From Draft NOtices, July-September 2022
— Lauren Reyna Morales
In the summer of 2020, I was recruited by the non-profit Project on Youth and Non-Military Opportunities (Project YANO) to review core textbooks used by the U.S. military in the high school Junior Reserve Officers Training Corps (JROTC) program. Project YANO organized a team of 15 reviewers that consisted of individuals with backgrounds in either classroom teaching or education activism, or with special knowledge of subjects that JROTC claims to address in its curriculum (e.g., U.S. and world history, geography, leadership methods, etc.).
In total, eleven Army, Navy, and Marine Corps JROTC texts were reviewed. The reviewers included current and retired teachers, military veterans, and several educators with post baccalaureate credentials. I myself have been a classroom teacher for five years. I’m credentialed to teach English and Social Sciences in the state of California, and I also earned an M.A. in education from the University of Colorado, Denver. I personally reviewed an Army JROTC textbook titled, Leadership Education and Training (LET 3). I was eager to investigate the kind of curriculum JROTC utilizes to influence over 550,000 students at approximately 3,400 high schools. What, I wondered, is the U.S. military teaching to youth in their places of learning?
What I found inside the JROTC Army text I reviewed was awful. I’m not sure how any educator could review this textbook and give it a positive evaluation: at best, it is a compilation of stunningly deficient and problematic lessons.

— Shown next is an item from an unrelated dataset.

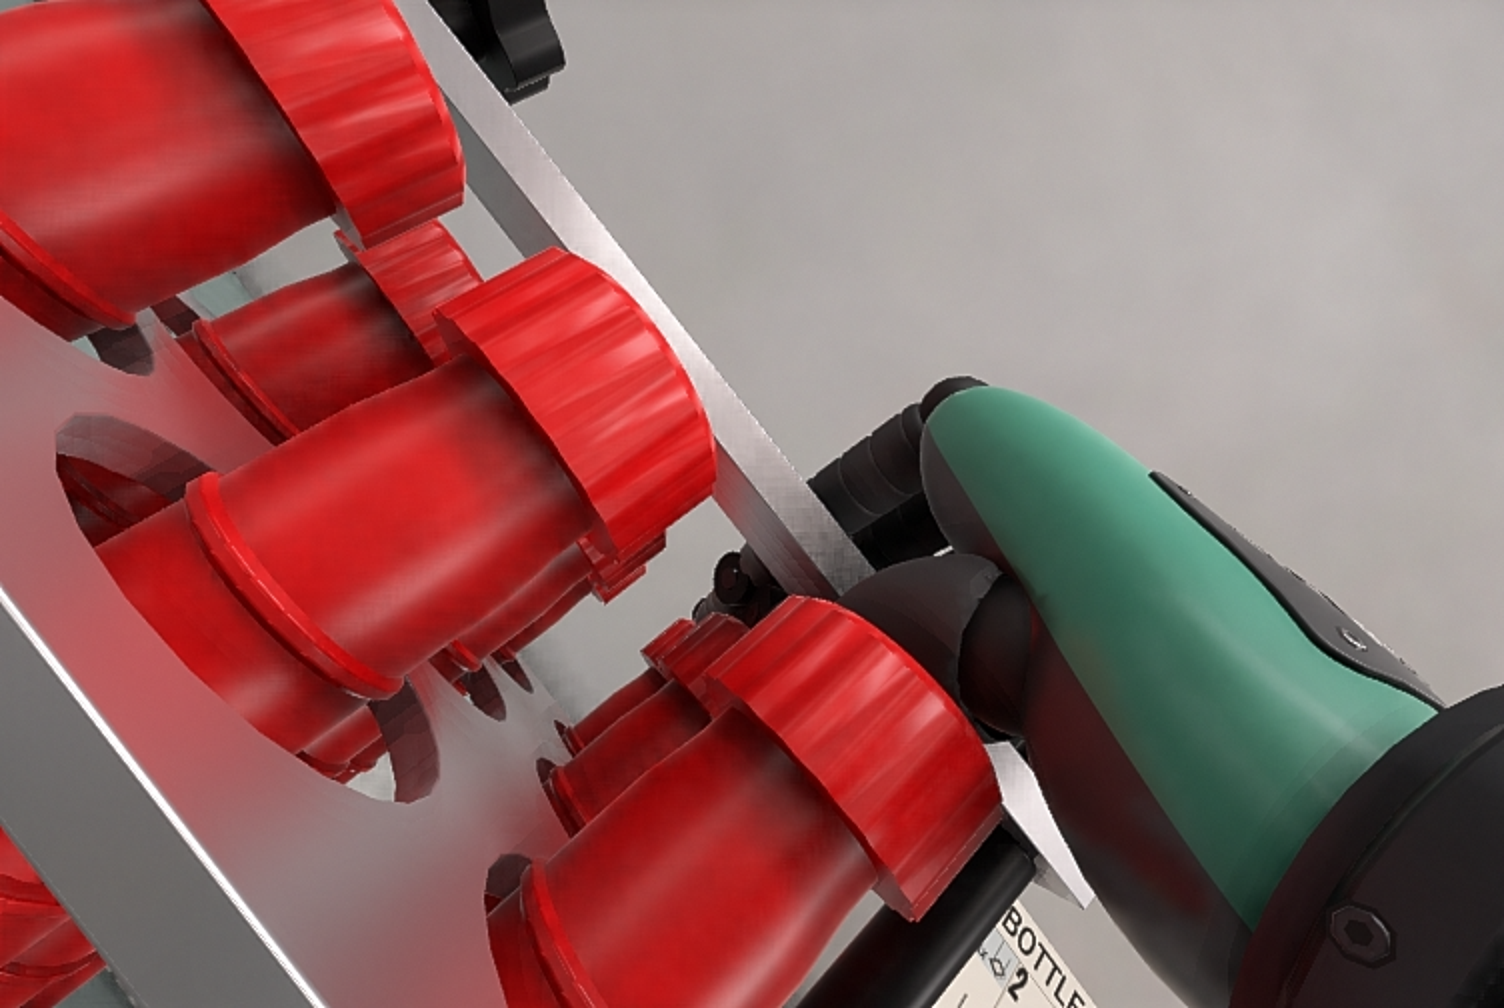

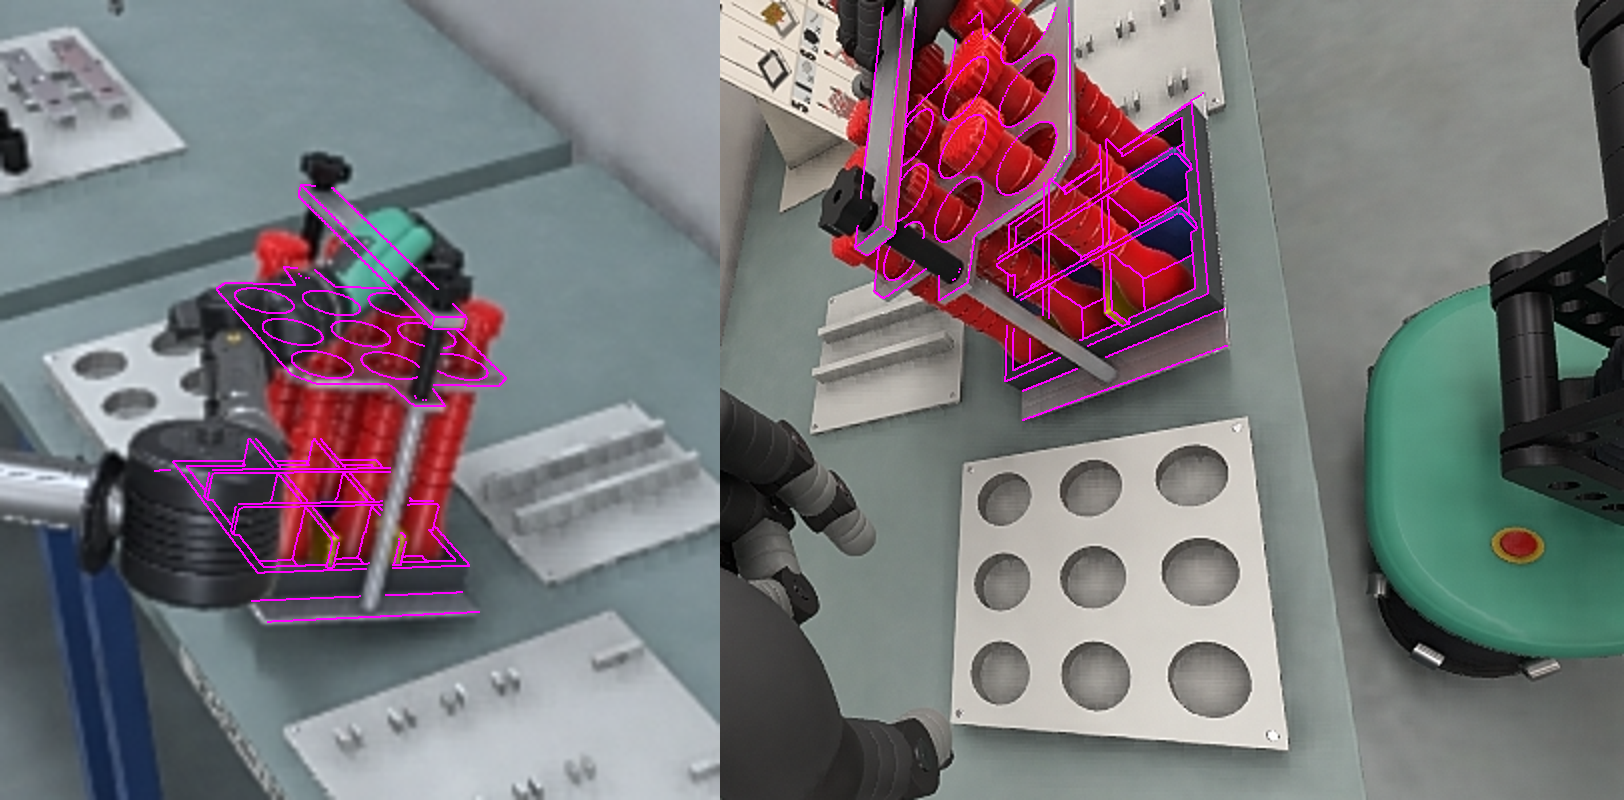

My assessment, however, is not nearly as passive nor forgiving. Broadly speaking, I found that the LET 3 text actively supports Eurocentrism and white supremacism by way of the values, concepts, and narratives that it enforces. The text also intentionally promotes the suppression of critical thinking and consciousness. Furthermore, it seriously fails to provide an accurate representation of what service in the military is like and does not give sufficient resources for students to explore other options for themselves.